Britain’s Tory opposition party is weighing up whether to adopt a policy based on Denmark’s controversial ‘ghetto law,’ which uses aggressive urban planning to encourage integration.
The model, initiated under Leftist Danish prime minister Mette Frederiksen, allows the state to demolish housing blocks where at least 50% of residents have a ‘non-western’ background, with the aim of preventing the emergence of parallel societies.
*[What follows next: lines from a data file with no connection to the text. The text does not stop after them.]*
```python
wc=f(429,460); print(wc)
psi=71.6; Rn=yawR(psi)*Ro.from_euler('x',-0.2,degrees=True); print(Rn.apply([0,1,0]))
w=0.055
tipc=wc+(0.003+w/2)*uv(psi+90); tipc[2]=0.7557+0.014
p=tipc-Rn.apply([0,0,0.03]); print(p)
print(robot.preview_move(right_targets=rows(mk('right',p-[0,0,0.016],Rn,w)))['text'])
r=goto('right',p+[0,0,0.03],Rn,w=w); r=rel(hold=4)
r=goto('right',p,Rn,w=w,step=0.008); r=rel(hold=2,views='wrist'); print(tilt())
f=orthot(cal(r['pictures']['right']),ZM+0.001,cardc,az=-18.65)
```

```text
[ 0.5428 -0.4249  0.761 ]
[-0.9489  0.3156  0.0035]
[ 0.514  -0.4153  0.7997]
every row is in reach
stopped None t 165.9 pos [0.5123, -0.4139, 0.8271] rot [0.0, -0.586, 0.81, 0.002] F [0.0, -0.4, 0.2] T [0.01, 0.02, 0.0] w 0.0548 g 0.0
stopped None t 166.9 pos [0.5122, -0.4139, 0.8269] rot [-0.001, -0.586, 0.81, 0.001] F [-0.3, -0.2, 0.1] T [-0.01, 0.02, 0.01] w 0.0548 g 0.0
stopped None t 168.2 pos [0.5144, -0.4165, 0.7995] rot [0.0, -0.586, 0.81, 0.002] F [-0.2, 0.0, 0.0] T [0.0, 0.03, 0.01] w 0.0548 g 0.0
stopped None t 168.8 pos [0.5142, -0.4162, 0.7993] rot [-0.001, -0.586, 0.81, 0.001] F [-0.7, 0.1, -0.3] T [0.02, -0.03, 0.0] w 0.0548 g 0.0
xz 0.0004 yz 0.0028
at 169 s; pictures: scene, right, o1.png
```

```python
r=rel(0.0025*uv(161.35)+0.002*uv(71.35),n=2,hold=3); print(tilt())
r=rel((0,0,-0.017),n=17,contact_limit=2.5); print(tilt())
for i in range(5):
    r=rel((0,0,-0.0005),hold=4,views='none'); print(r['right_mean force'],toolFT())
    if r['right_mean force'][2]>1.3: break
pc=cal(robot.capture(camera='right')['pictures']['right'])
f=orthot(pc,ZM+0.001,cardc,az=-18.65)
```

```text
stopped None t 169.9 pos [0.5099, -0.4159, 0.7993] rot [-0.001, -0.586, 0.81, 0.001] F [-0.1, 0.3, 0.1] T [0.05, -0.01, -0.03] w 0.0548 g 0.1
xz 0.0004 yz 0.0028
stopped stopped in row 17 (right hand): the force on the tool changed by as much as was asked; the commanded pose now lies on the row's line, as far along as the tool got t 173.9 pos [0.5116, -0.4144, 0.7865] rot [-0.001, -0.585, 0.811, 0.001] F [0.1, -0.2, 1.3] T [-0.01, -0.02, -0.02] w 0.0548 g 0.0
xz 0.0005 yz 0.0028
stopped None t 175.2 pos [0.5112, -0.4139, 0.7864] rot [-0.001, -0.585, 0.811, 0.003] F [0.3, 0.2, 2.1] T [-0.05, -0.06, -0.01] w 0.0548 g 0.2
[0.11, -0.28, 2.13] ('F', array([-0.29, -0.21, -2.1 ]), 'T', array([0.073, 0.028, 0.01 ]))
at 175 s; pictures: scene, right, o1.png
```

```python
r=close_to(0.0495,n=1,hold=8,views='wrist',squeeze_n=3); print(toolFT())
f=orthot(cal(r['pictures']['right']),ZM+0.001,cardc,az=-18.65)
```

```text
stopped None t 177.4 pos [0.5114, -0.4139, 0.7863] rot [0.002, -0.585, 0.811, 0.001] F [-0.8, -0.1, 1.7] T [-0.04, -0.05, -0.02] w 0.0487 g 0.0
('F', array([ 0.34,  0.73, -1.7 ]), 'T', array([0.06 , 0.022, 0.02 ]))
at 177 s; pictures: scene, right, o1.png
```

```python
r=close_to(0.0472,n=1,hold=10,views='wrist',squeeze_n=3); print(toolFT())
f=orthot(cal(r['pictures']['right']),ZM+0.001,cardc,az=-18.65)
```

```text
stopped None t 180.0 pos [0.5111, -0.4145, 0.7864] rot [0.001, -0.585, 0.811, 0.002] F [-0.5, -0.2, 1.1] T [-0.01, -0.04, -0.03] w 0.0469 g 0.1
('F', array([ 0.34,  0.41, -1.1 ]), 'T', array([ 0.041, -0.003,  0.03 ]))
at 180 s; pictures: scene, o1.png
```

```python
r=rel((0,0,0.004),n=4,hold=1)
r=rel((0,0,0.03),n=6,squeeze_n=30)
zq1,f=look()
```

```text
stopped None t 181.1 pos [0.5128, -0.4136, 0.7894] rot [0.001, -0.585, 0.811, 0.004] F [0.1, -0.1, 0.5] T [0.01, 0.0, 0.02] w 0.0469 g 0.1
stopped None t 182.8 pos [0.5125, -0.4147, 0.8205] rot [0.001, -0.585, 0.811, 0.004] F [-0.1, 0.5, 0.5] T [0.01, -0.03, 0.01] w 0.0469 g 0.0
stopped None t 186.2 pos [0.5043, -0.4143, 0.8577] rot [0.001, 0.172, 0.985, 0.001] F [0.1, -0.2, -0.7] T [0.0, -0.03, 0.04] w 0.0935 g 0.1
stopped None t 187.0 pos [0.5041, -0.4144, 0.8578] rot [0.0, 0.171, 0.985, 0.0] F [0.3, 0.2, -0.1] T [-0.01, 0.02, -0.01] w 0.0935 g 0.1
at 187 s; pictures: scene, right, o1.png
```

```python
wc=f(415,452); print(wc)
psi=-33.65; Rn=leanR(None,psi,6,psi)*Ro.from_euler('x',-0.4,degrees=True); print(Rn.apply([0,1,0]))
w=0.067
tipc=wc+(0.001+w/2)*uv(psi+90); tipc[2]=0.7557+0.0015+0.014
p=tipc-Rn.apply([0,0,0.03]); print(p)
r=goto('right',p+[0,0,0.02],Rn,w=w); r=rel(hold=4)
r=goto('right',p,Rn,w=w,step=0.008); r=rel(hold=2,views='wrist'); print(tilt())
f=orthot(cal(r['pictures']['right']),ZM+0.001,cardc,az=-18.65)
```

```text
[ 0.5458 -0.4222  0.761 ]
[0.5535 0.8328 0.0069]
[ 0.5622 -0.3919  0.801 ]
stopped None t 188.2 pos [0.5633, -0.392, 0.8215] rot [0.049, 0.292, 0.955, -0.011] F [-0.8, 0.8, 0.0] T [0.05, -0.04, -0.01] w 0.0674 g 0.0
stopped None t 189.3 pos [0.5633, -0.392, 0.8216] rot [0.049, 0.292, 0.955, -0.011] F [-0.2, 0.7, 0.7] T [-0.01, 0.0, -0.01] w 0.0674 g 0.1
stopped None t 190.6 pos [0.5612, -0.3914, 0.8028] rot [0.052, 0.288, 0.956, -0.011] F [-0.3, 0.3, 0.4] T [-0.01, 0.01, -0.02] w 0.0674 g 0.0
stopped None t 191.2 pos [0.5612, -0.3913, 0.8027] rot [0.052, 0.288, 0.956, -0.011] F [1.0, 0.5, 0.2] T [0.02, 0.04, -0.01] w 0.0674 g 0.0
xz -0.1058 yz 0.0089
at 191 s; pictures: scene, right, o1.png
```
Tory leader Kemi Badenoch—briefly seen as capable of reviving her flailing organisation—has now expressed an interest in determining whether the policy would work in the UK. It has certainly inflamed the left-liberal Guardian newspaper, which has attacked the Danish policy at least twice, since “forcible integration in Denmark … cannot end well” while condemning
a habit of speech that shows very clearly how Muslims in Europe are now the victim of attitudes that would once have been expressed as antisemitism.
Further evidence that the Danish policy has annoyed the right people is a European Court of Justice (ECJ) advisor’s advice last February that Denmark was indeed breaking the law by discriminating against “non-Western” residents of ghettos.
The properties weren’t actually destroyed, but through a combination of resettlement, privatisation, evictions, and even compulsory infant daycare, the Danish state tried to break up the “ghettos” where it alleged residents refused to integrate.
Badenoch’s partial conversion to Denmark’s patriotic social democracy could face practical problems in Britain, not least in London, where 41% of heads of household in social housing are foreign-born. Could she withstand robust language on the issue, like that of the Guardian or the ECJ, when she has dithered repeatedly over her party’s approach to the European Court of Human Rights and its consistent creation of loopholes benefitting illegal migrants in the UK?